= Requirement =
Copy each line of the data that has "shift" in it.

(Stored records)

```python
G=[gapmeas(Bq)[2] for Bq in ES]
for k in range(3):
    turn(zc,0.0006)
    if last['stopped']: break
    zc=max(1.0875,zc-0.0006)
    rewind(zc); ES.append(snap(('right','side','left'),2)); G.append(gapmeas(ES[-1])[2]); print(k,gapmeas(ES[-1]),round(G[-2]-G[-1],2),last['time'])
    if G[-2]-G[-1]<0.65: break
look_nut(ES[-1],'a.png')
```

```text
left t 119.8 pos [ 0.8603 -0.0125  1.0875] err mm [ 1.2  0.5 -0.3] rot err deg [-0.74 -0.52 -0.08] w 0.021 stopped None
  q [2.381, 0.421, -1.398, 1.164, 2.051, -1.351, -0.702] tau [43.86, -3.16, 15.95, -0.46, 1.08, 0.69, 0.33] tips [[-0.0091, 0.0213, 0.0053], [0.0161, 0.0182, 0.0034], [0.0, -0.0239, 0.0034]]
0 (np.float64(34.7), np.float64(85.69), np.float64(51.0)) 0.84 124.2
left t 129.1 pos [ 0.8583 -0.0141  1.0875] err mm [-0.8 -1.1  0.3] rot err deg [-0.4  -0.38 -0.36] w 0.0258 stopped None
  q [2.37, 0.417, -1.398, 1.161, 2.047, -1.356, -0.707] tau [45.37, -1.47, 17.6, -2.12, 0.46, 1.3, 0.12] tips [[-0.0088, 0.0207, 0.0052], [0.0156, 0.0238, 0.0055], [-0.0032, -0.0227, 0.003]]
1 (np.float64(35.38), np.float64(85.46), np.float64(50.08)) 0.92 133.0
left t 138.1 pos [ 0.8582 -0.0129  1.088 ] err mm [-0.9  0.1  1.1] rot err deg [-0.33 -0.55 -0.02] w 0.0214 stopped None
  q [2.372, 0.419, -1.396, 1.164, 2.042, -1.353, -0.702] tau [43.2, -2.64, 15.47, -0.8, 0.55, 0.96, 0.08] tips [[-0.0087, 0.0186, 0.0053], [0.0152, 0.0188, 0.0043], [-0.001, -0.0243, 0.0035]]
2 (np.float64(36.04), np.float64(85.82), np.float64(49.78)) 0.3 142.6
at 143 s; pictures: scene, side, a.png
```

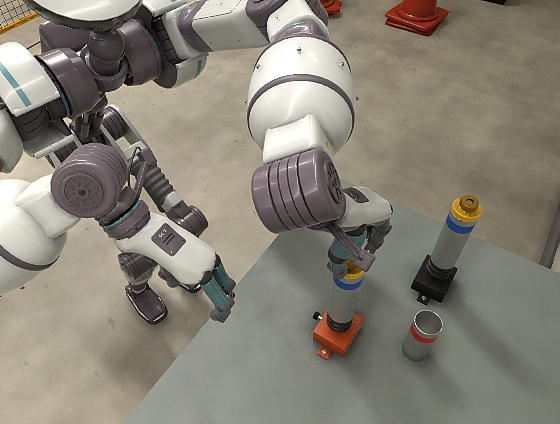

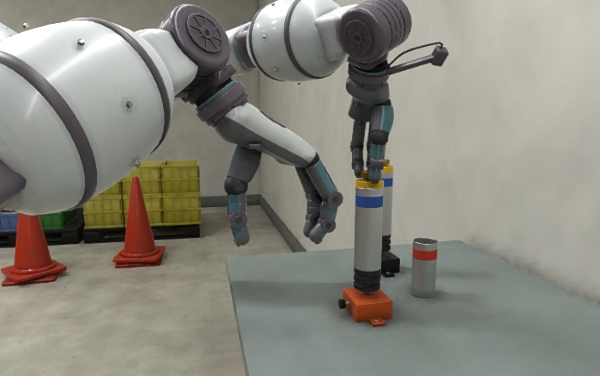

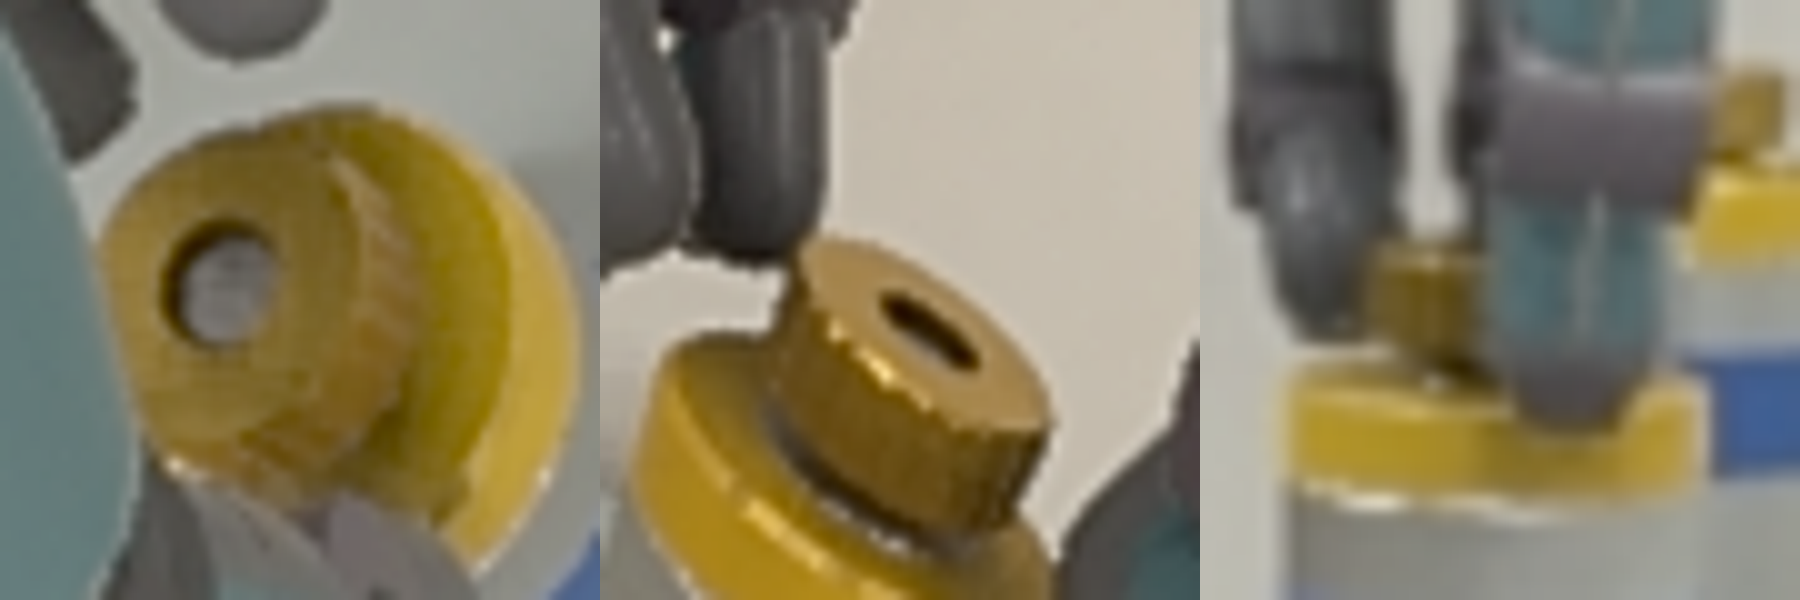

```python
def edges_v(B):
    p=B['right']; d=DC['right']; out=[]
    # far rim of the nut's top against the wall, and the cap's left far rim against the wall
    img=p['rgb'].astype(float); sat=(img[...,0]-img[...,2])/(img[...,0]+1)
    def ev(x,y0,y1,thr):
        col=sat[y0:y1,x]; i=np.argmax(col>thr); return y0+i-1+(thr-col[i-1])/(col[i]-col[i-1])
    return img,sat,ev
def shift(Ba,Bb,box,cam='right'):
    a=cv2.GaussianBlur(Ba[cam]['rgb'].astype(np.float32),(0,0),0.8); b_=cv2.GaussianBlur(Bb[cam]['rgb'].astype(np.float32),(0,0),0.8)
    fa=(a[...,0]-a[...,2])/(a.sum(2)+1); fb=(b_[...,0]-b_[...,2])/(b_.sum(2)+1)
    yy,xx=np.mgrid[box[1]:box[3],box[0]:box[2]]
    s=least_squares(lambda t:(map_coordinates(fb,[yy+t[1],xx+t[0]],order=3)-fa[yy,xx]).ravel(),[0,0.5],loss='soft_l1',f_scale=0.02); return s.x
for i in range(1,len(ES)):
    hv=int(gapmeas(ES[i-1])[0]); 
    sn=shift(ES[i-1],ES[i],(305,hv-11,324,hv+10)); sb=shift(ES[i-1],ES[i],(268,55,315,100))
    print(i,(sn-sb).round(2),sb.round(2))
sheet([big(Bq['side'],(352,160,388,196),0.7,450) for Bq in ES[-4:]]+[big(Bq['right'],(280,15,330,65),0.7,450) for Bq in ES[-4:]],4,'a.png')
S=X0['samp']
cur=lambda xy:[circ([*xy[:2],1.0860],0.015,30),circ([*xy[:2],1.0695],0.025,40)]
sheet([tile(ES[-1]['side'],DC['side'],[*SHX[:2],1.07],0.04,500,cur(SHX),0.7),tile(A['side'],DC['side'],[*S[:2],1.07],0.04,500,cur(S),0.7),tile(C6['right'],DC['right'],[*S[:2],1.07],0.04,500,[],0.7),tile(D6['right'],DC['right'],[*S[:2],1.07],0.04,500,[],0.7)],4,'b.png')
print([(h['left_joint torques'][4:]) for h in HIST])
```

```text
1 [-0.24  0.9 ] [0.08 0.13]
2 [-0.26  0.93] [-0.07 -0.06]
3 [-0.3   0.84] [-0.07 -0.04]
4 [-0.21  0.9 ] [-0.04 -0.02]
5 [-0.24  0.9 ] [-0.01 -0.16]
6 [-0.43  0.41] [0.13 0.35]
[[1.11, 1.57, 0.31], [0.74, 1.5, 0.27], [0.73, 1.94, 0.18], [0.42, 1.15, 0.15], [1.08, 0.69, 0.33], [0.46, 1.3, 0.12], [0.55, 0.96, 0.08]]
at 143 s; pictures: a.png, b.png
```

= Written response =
def shift(Ba,Bb,box,cam='right'):
    sn=shift(ES[i-1],ES[i],(305,hv-11,324,hv+10)); sb=shift(ES[i-1],ES[i],(268,55,315,100))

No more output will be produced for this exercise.